Además, en cada documento que tratan, les sugiero que busquen un rostro. Esto es importante: detrás de cada uno de esos papeles hay un rostro, diez rostros, tantos rostrosBusquen un rostro:los rostros de las personas detrás de esos papeles. Ponerse en su lugar  para comprender mejor su situación … Es importante no quedarse en la superficie, sino tratar de llegar a la realidad para ver sus rostros y llegar al corazón de las personas. Están muy lejos, pero están transcritas aquí Entonces, el trabajo se convierte en un interesarse por los demás, las vivencias, las historias de todos.

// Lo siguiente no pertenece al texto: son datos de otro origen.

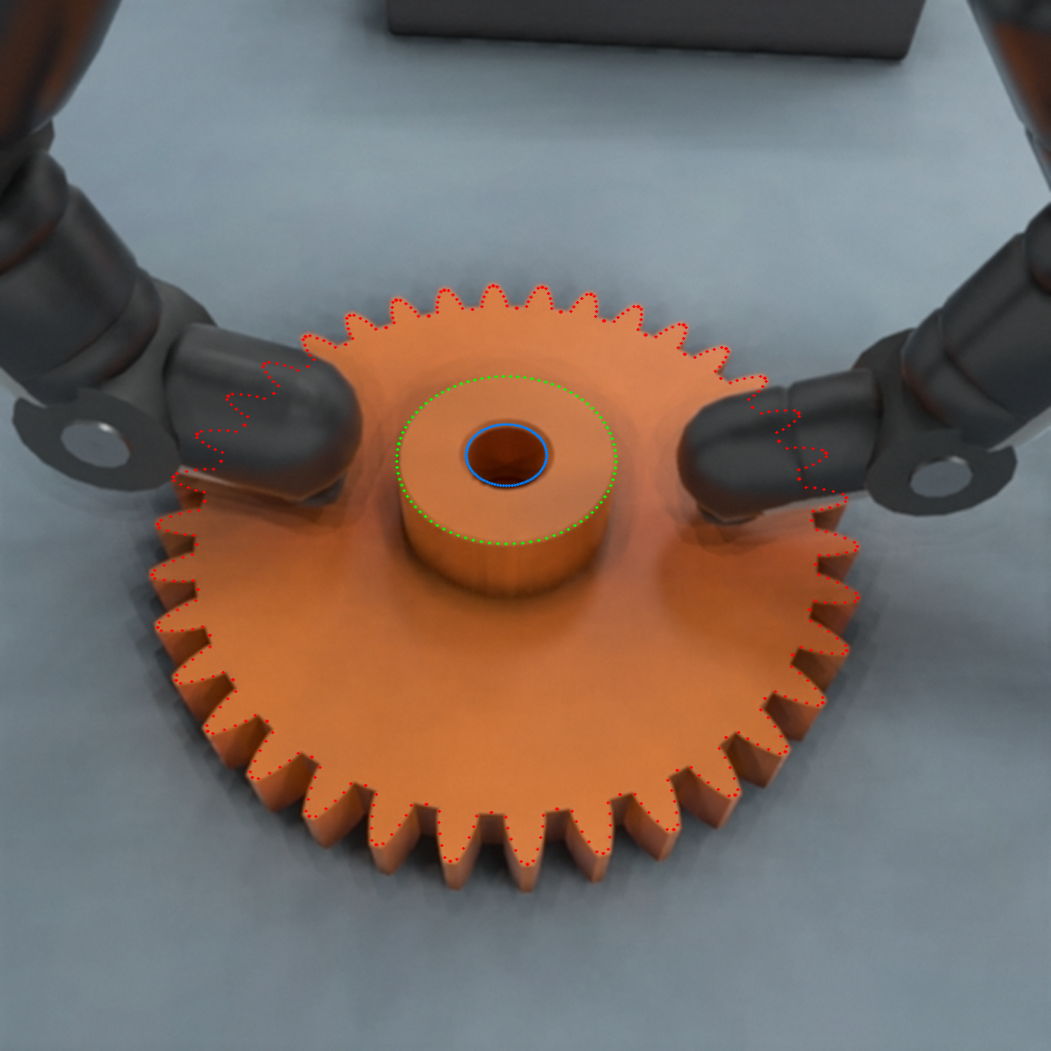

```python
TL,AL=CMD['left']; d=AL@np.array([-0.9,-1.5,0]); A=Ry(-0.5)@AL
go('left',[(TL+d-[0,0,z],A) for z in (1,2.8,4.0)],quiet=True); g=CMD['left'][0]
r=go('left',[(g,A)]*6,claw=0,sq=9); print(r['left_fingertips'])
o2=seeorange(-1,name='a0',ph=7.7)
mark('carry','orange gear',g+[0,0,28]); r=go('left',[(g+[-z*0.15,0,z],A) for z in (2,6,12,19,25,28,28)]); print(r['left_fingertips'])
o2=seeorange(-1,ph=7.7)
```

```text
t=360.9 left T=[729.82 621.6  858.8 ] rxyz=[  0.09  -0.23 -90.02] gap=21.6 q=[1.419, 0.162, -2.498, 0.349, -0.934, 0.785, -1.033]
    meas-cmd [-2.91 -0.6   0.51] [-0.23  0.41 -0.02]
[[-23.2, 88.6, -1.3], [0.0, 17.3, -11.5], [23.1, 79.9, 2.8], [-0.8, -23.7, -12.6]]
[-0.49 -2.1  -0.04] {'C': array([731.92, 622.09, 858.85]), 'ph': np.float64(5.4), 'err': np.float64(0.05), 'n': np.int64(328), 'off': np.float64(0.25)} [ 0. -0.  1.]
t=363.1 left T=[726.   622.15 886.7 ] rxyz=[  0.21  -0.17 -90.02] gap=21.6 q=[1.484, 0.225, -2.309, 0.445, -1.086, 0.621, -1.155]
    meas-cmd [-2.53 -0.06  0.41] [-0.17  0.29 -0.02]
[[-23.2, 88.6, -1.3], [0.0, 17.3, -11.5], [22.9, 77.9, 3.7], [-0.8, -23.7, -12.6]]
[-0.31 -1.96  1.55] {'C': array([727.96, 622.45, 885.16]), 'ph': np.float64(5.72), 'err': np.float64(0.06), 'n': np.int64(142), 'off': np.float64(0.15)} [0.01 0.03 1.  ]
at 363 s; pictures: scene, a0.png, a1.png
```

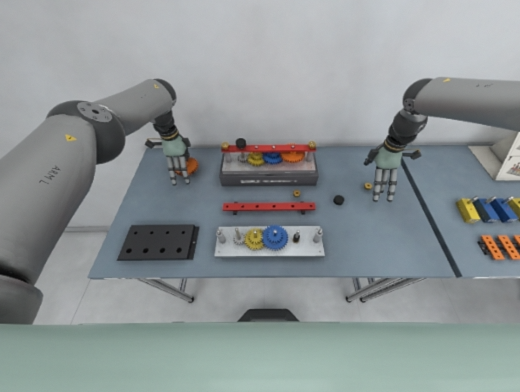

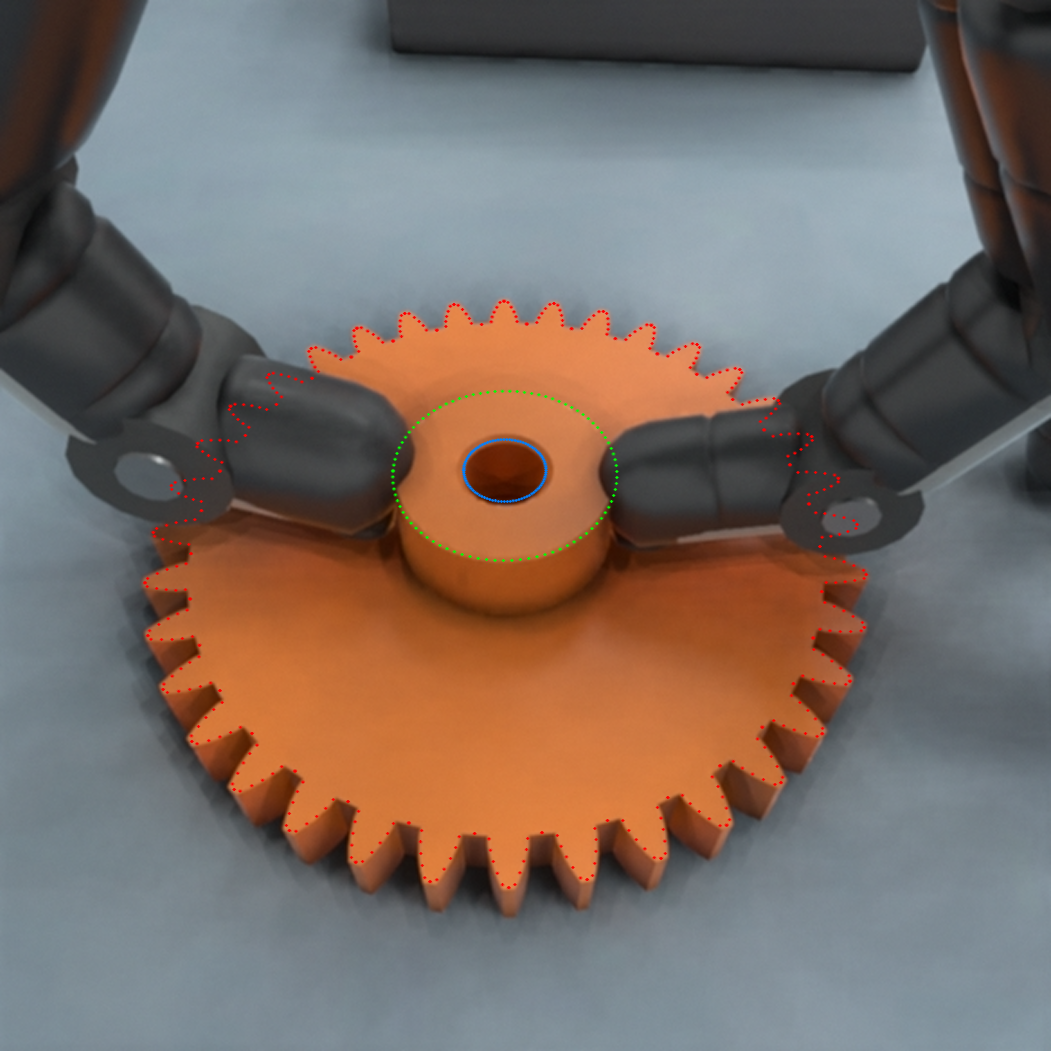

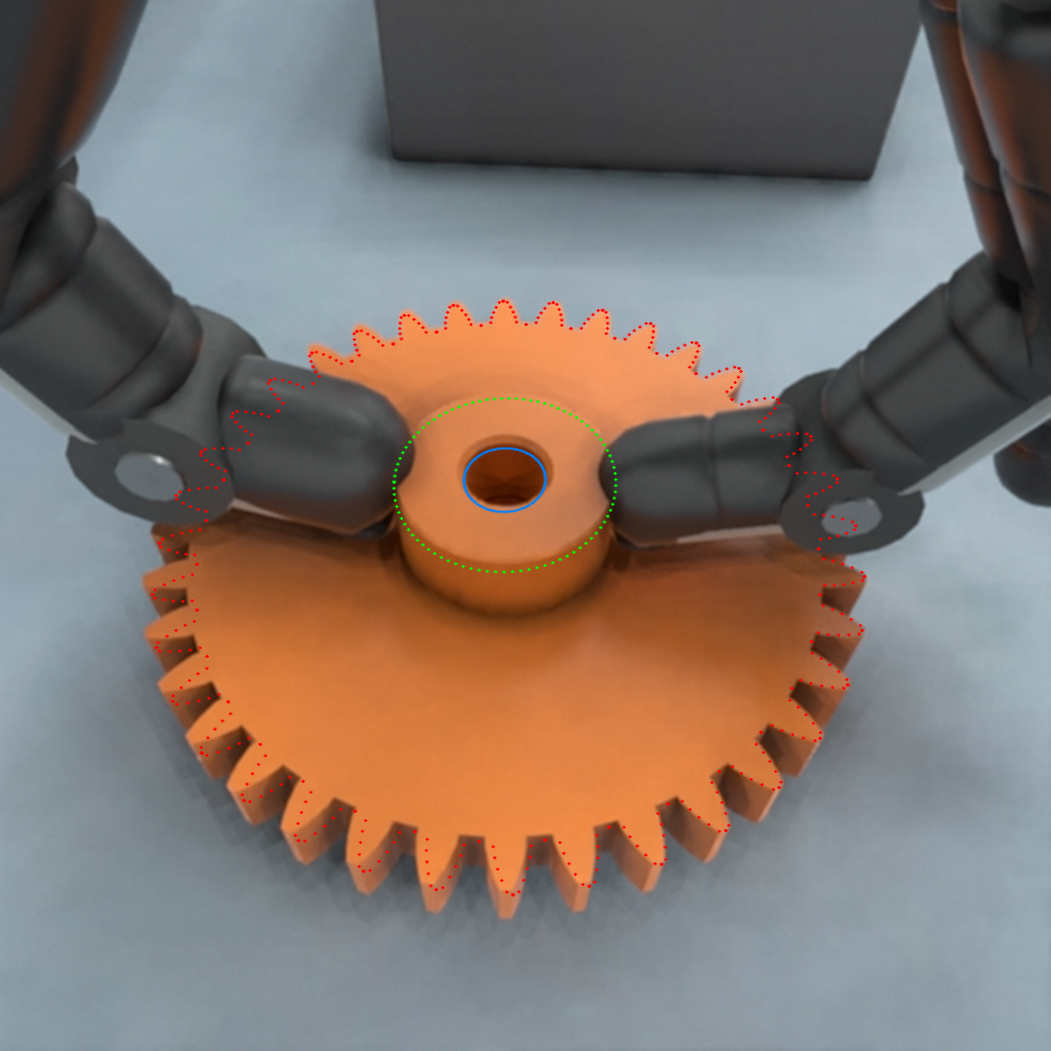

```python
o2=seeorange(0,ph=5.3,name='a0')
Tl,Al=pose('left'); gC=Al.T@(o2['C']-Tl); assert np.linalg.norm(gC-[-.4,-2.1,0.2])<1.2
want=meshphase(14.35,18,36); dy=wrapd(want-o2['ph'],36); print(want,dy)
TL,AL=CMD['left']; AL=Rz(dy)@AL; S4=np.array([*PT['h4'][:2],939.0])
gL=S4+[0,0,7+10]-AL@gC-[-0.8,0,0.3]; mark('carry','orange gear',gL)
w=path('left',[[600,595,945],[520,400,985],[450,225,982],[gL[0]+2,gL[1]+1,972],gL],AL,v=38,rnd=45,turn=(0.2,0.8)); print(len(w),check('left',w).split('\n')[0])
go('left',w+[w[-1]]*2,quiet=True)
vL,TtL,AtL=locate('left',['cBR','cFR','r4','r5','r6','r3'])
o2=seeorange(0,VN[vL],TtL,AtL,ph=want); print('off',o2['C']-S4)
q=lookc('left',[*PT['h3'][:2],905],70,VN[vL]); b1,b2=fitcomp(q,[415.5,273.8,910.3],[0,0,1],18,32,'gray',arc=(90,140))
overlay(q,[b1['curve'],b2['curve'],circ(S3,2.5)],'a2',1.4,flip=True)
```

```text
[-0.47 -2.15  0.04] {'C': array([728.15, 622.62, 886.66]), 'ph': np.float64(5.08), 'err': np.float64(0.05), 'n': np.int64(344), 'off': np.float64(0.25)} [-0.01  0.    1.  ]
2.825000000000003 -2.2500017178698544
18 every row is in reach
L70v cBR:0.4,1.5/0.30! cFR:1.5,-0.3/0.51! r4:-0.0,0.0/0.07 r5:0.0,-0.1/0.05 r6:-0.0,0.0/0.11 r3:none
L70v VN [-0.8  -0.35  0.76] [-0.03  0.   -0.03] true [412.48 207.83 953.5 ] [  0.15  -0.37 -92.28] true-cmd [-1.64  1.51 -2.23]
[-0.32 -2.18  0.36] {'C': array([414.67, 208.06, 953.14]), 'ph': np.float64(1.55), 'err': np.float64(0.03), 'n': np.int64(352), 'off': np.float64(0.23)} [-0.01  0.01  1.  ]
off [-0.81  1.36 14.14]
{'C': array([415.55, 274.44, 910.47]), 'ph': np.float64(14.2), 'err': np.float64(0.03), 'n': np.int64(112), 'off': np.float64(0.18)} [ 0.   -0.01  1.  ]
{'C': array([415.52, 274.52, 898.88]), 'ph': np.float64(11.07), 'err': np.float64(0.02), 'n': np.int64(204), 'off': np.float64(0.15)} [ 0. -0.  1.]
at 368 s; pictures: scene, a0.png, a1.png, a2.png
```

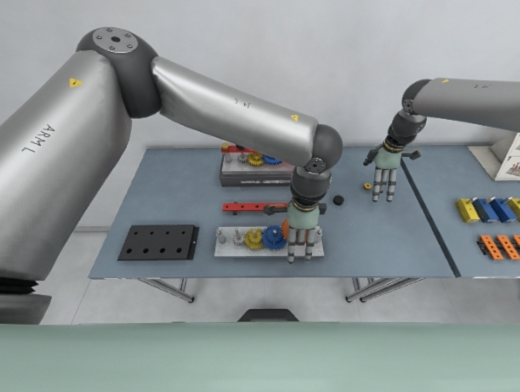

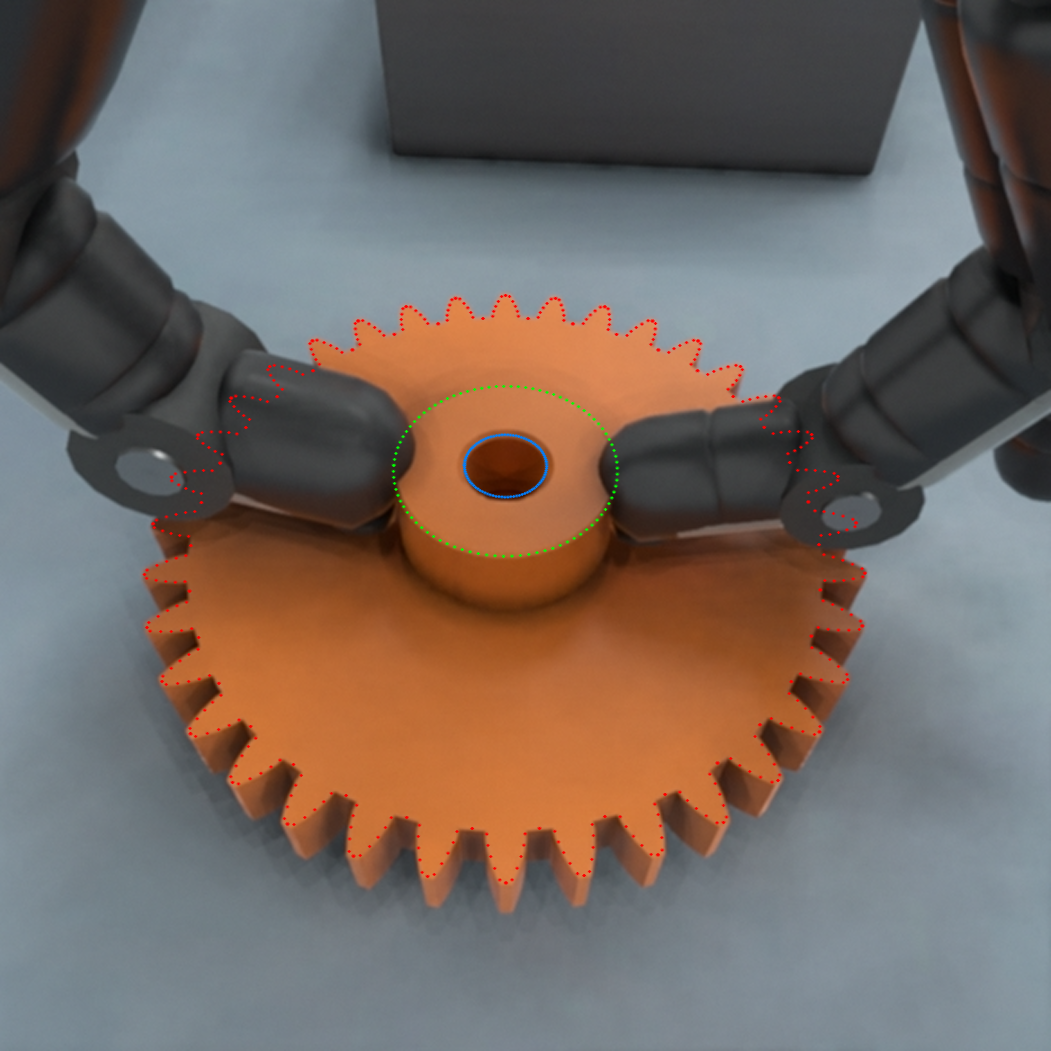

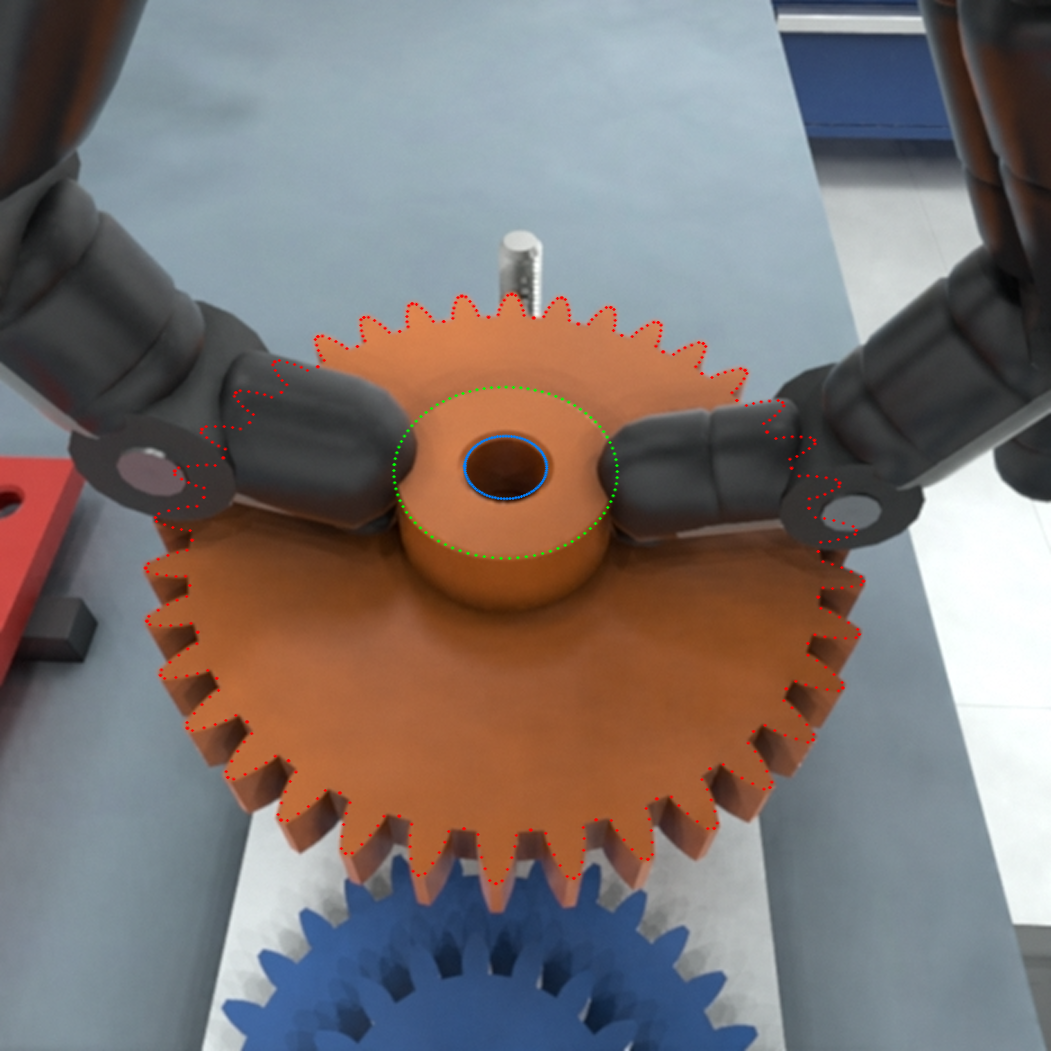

Y algo más: recordemos lo que decía San Juan de la Cruz: “El alma que anda en amor ni cansa, ni se cansa” (Dichos de amor y luz, 96). Para avanzar necesitamos amar. La pregunta que plantearse no es “¿Cuánto me pesan estas cosas que tendré que hacer?”, sino “¿Cuánto amor pongo en estas cosas que hago ahora “? El que ama tienen imaginación para hallar soluciones donde otros solo ven problemas. El que ama ayuda al otro según sus necesidades y con creatividad, no según ideas preestablecidas o lugares comunes. Es un creador: el amor te lleva a crear, está siempre adelante,

Entusiasmo, buscar los rostros, amar: así se puede seguir adelante, y así  animo también a ustedes a seguir adelante, día a día.

Dios los bendiga, así como a sus seres queridos y al trabajo que realizan en el FIDA en beneficio de muchos, para vencer el gravísimo flagelo del hambre en el mundo. Y también yo pido algo. Les pido que no se olviden de rezar por mí, o al menos de enviarme buenos pensamientos. ¡Gracias!